White Evangelicals and politics

Reading around this morning, I found this Pew Forum poll on political views and religion. Some very interesting things in there, including, I think, some confirmation that a lot of conservative evangelicals hold political beliefs that are not filtered through their faith. As I read the report, evangelicals see homosexual issues and abortion through the lens of their faith, but not issues like immigration and the environment. (Oddly enough, btw, white evangelicals support more stricter environmental regulations. They just don't vote that way.)
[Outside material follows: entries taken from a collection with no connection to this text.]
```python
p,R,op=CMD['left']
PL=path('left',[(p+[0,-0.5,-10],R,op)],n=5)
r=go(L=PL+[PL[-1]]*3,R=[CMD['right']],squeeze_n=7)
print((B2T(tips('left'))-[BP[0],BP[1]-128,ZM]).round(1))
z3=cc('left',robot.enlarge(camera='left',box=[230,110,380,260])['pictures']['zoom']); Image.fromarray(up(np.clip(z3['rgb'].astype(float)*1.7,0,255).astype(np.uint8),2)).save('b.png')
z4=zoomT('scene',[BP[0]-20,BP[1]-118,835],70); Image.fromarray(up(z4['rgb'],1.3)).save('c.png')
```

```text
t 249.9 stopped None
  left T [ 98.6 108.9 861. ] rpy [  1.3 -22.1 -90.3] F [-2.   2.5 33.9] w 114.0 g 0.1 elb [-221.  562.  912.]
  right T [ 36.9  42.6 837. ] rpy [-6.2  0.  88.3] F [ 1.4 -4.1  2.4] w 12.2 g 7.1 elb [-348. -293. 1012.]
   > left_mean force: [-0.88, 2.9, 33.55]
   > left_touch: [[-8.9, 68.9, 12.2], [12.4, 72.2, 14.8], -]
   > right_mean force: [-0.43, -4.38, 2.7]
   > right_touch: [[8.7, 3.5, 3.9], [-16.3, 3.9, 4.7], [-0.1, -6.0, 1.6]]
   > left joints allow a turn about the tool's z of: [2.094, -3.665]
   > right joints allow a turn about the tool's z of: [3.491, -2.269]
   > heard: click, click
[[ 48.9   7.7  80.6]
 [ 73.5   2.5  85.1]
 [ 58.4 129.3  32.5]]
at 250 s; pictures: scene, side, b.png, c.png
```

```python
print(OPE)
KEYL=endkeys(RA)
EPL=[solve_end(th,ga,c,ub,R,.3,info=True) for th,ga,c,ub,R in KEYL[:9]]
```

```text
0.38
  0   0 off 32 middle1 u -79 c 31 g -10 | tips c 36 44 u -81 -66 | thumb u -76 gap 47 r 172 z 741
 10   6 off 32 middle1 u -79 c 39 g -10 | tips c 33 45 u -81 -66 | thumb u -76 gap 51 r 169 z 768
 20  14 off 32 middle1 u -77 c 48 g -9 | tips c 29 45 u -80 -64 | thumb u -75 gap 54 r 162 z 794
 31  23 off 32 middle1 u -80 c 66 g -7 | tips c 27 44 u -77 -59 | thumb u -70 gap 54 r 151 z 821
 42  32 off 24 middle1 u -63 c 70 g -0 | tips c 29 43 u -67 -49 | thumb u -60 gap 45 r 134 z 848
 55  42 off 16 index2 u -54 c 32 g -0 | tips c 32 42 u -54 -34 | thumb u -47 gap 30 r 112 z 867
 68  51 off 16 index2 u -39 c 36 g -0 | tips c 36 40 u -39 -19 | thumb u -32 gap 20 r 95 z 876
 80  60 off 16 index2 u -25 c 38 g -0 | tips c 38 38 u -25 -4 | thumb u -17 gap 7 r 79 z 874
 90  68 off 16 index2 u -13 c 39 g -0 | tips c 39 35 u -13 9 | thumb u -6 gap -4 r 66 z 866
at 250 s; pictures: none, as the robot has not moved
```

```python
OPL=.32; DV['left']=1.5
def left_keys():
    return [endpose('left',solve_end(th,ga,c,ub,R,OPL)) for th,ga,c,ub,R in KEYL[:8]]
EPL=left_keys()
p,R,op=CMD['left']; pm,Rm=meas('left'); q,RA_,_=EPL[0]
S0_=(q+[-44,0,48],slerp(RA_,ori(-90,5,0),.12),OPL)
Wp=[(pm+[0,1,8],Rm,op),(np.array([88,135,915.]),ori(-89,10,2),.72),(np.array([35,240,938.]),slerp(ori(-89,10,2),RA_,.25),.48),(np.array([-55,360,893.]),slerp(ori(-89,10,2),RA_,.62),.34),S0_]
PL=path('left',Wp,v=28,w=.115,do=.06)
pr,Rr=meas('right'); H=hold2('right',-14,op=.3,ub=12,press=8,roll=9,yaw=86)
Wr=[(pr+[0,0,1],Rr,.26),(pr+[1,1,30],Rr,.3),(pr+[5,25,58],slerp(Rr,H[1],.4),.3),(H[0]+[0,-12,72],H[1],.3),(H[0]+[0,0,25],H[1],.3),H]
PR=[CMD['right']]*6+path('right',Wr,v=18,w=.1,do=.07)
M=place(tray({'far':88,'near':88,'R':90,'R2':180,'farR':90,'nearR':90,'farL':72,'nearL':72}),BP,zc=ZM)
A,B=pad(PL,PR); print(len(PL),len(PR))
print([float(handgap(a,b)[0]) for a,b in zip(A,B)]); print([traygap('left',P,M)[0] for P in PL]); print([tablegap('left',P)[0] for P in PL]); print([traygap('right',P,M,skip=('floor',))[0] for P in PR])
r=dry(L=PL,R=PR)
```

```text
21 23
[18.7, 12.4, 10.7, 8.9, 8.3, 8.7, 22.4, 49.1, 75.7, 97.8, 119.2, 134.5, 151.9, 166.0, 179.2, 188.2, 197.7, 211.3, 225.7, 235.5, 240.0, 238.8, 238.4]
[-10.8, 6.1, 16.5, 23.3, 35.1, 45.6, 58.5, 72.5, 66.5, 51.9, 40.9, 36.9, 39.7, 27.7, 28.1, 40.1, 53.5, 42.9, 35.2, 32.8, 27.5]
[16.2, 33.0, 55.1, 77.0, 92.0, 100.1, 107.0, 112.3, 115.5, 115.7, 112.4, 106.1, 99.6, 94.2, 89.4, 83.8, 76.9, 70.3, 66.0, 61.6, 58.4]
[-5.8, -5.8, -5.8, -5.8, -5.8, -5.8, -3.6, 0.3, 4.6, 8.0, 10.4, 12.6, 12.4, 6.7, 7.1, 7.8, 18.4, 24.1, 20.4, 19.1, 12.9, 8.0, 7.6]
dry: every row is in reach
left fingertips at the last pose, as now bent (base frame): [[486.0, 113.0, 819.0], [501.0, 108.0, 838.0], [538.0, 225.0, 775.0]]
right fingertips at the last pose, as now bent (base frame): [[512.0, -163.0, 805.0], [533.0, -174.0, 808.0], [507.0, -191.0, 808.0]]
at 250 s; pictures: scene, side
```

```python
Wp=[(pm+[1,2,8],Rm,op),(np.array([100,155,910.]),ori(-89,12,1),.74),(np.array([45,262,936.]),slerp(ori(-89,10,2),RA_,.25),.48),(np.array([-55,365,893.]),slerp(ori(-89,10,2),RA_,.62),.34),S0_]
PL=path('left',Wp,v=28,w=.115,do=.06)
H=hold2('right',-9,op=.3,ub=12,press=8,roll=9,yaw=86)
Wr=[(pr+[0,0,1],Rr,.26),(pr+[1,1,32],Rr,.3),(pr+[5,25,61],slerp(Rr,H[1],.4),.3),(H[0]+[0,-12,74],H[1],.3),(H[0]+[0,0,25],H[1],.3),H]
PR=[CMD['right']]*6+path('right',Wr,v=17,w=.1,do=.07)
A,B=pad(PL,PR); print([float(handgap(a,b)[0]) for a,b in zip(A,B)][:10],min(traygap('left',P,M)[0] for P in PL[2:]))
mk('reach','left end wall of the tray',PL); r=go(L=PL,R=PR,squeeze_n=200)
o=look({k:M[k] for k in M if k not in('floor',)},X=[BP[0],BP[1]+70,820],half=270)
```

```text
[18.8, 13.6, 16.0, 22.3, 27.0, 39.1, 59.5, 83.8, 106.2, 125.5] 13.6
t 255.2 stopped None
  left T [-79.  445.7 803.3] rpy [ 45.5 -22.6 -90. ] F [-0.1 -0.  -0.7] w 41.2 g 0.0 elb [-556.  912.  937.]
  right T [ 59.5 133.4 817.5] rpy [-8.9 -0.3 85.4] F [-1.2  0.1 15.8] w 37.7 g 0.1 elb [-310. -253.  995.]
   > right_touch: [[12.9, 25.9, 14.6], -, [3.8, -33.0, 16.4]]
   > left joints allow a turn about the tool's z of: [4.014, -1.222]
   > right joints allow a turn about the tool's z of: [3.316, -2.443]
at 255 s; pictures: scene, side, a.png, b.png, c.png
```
I have been musing for sometime that conservative evangelicals (and probably not just them) compartmentalize their faith and their politics. Over here, we have faith and "quiet times" and BSF meetings and the "personal relationship with Jesus as most important thing in the world." In that world, concern for the poor and the prisoner are at least talked about.

But over here, we have politics where tax cuts dominate, and government programs for the poor are derided as helping "welfare queens" and encouraging "dependency" and "laziness." Here, prisoners are to be feared and it is ok if they are executed in an unfair system or tortured if in the wrong place at the wrong time in the "war on Terror."

I am not sure why the disconnect, frankly. But I think it is partly because the church themselves have decided that certain topics and moral issues are not church worthy. They can and do grapple with the concept of marriage and homosexuality and abortion, but do not, in the main, grapple with the environment, torture, capital punishment, or even the broader issues of poverty. As I have told a friend of mine, when the church refuses to address these moral issues, they abdicate their role as moral leader and essentially leave that to Fox News (for the conservative church goer) or other institutions.

I remember well that Pew poll that showed some 60% of white evangelicals supporting torture in some form. Many of those polled said that their support for Bush's torture regime was not based in their faith at all. In fact, when asked to address torture through the lens of their faith, support dropped.